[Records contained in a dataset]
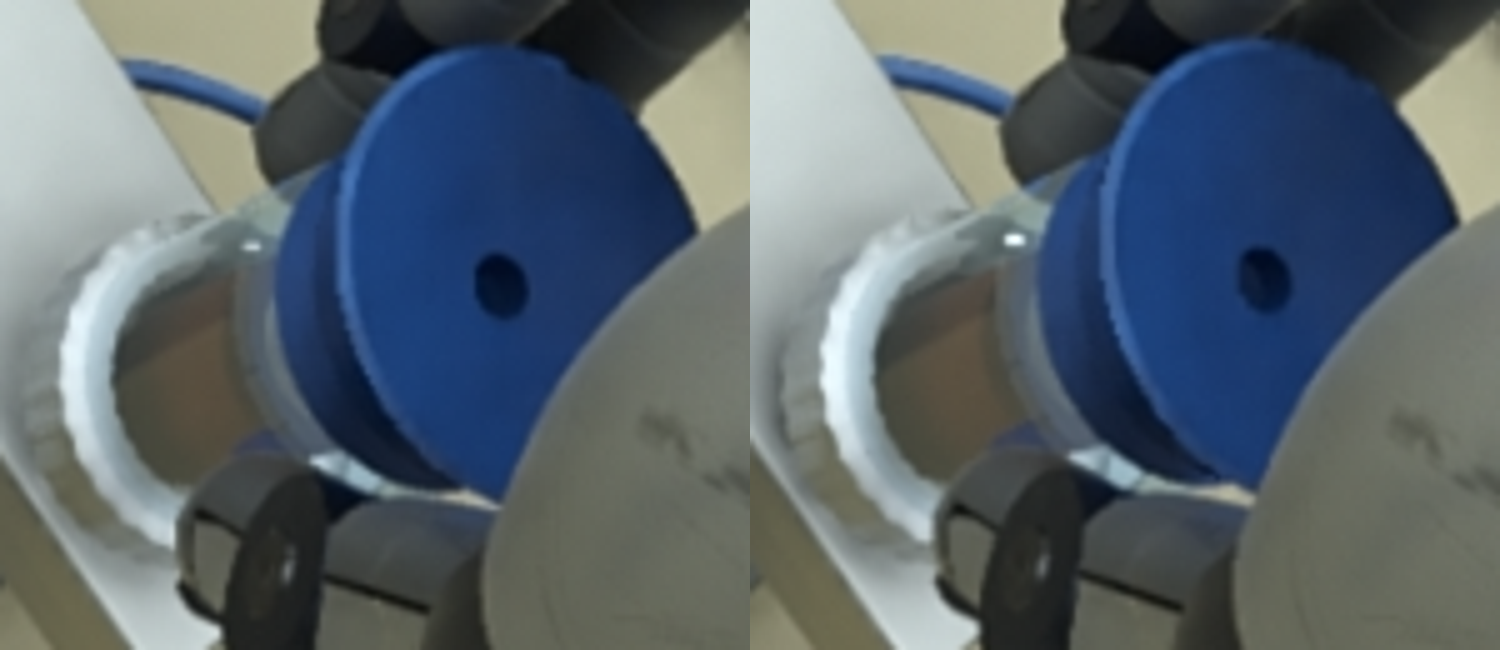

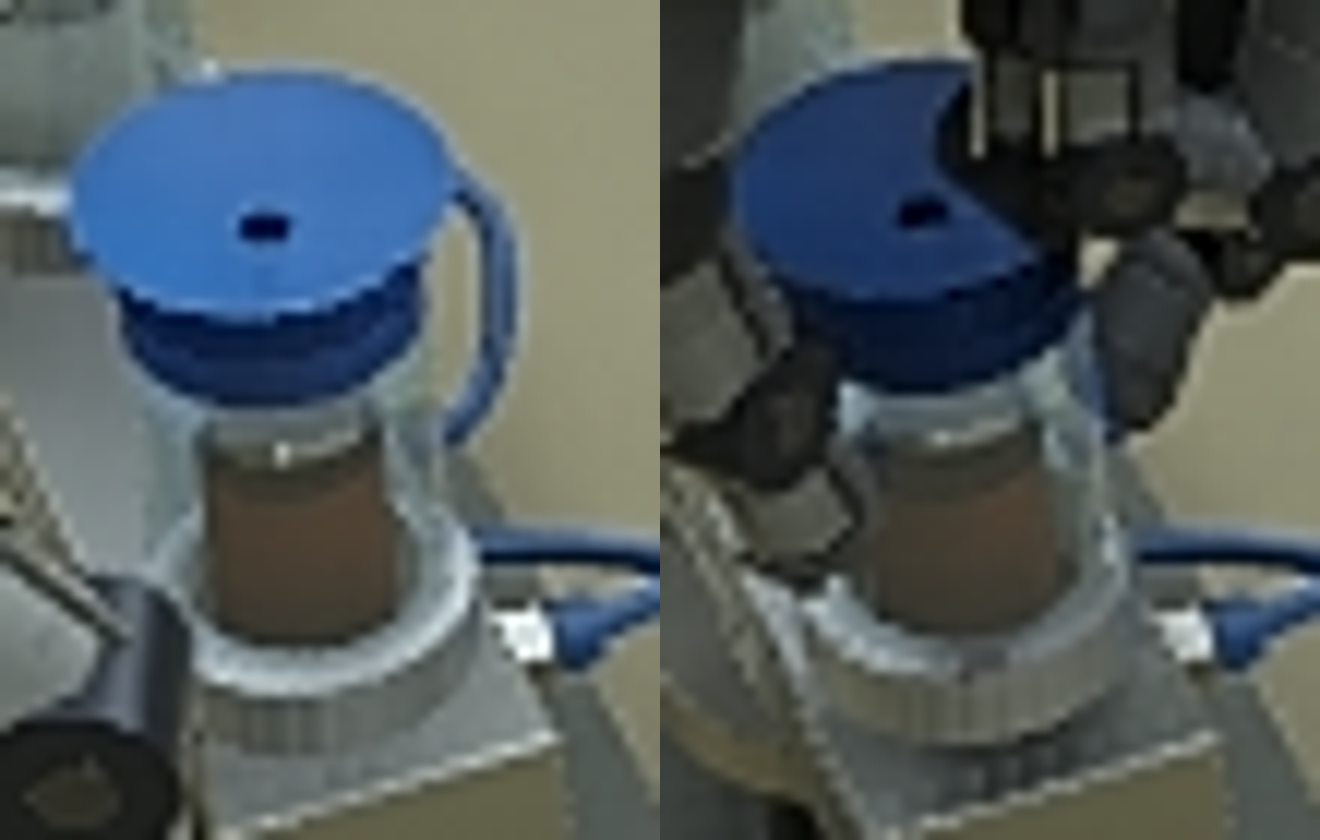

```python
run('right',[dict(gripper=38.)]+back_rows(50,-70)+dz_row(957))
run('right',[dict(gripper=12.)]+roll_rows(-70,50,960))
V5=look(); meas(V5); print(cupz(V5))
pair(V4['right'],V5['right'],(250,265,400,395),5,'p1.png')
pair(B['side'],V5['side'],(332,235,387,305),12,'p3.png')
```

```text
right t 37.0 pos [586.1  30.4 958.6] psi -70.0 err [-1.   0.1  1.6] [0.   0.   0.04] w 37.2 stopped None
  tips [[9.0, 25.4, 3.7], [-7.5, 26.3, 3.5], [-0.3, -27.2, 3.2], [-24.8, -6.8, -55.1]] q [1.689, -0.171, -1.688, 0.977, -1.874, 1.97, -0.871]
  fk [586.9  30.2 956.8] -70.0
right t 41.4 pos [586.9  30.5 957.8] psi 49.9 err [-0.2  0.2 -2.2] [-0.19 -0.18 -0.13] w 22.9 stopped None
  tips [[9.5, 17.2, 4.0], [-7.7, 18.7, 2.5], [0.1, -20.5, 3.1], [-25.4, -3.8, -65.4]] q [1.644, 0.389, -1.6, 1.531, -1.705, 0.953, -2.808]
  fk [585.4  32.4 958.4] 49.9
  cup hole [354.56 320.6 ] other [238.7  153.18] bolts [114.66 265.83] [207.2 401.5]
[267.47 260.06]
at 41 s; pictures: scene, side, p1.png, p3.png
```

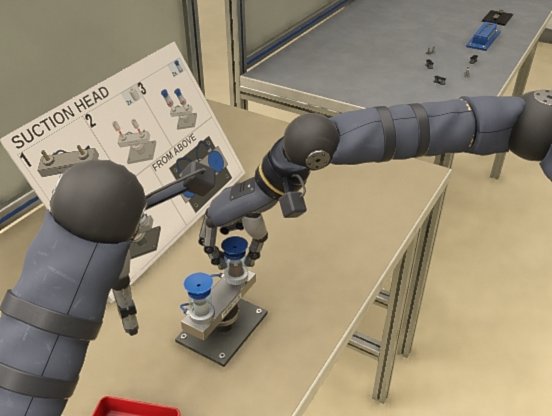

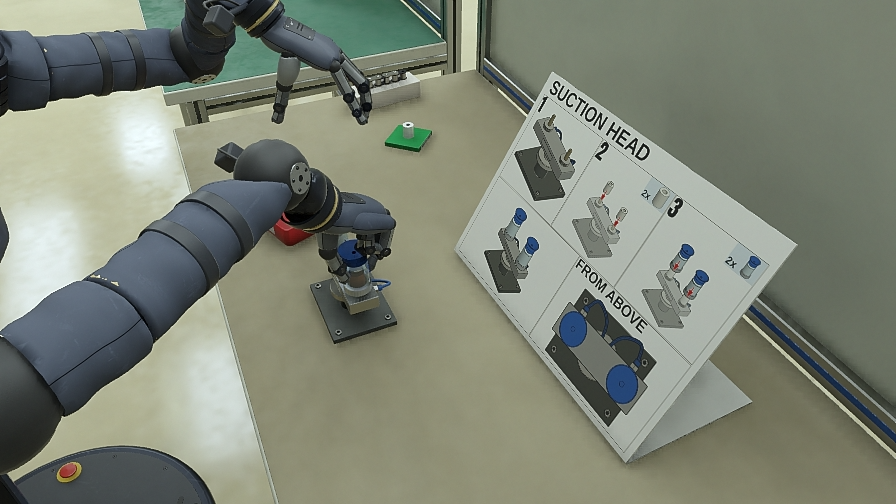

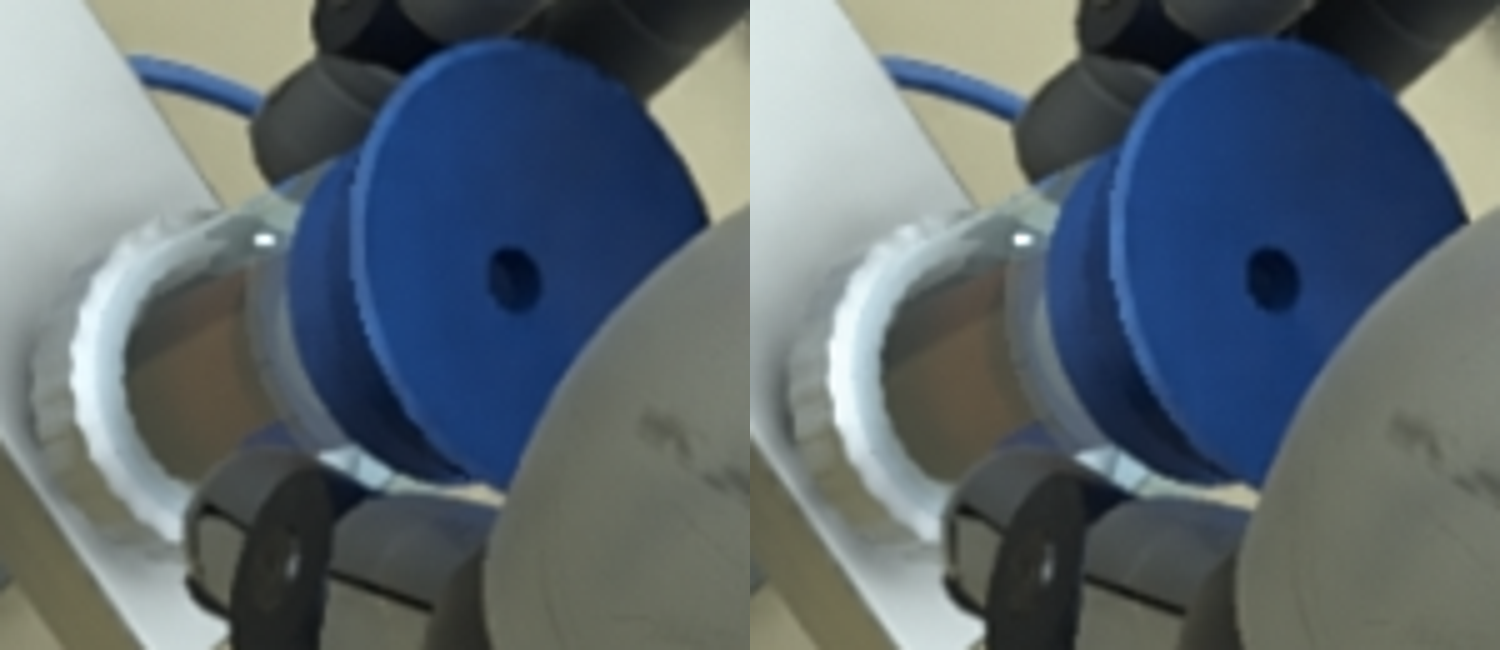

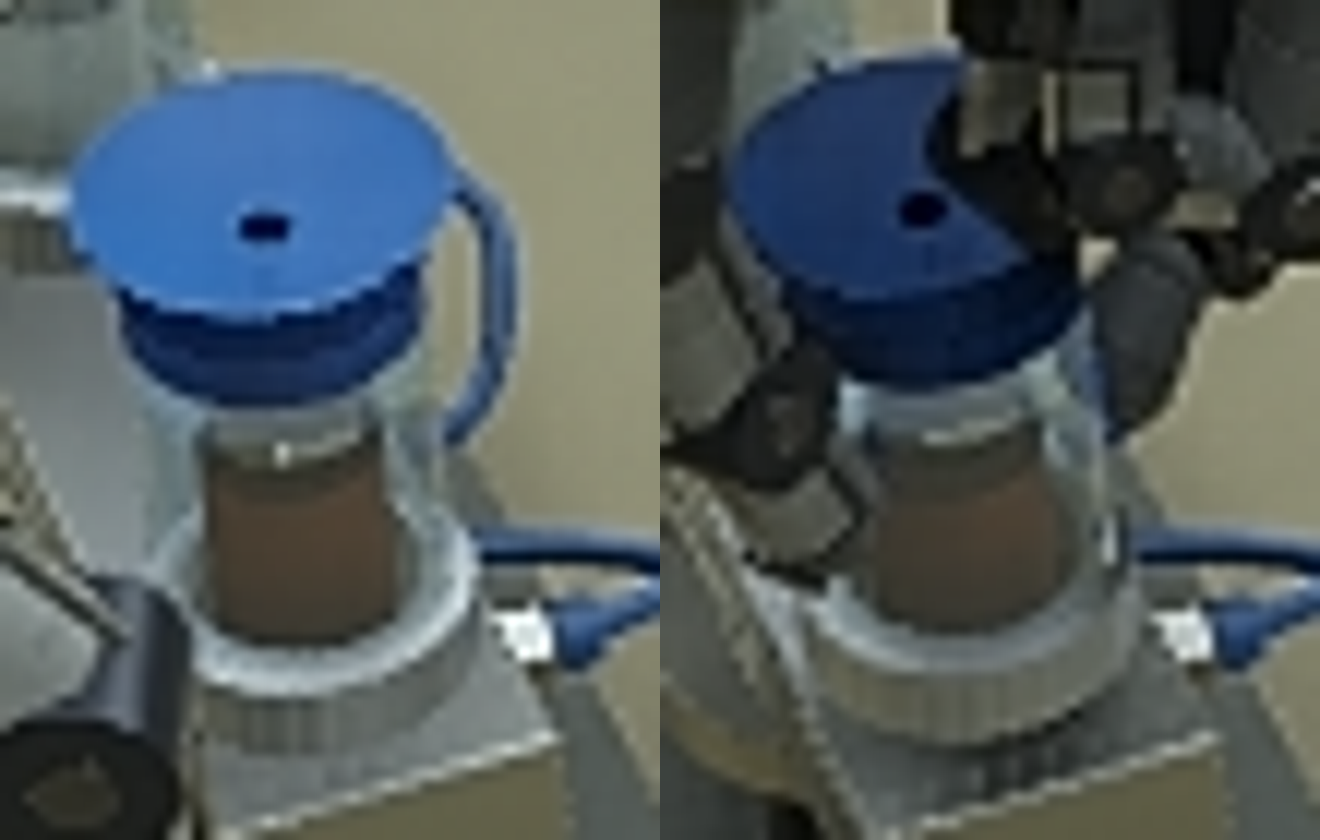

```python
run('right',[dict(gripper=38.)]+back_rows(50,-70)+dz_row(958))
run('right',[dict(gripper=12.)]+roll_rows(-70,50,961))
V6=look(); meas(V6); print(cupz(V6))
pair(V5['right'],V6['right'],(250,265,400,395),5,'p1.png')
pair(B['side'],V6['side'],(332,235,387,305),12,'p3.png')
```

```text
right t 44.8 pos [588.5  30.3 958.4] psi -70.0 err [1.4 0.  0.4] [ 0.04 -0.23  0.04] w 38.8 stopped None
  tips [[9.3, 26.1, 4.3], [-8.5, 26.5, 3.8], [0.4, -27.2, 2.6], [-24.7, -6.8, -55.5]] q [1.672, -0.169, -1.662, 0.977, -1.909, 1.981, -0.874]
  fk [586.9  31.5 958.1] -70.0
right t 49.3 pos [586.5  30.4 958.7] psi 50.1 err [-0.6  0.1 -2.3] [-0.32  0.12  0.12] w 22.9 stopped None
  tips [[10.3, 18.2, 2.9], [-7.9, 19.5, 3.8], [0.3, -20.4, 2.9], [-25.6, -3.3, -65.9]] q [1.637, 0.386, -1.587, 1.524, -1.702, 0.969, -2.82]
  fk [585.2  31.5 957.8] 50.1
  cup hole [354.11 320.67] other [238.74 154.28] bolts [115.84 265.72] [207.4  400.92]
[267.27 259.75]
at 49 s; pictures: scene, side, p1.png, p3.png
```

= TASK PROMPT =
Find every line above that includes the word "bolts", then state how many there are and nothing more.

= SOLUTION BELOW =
2